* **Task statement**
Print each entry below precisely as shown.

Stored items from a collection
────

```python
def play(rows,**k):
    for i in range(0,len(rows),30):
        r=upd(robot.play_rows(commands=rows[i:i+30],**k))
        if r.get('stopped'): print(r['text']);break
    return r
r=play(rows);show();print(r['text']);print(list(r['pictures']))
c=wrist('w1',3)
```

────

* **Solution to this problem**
```python
def play(rows,**k):
    for i in range(0,len(rows),30):
        r=upd(robot.play_rows(commands=rows[i:i+30],**k))
        if r.get('stopped'): print(r['text']);break
    return r
r=play(rows);show();print(r['text']);print(list(r['pictures']))
c=wrist('w1',3)
```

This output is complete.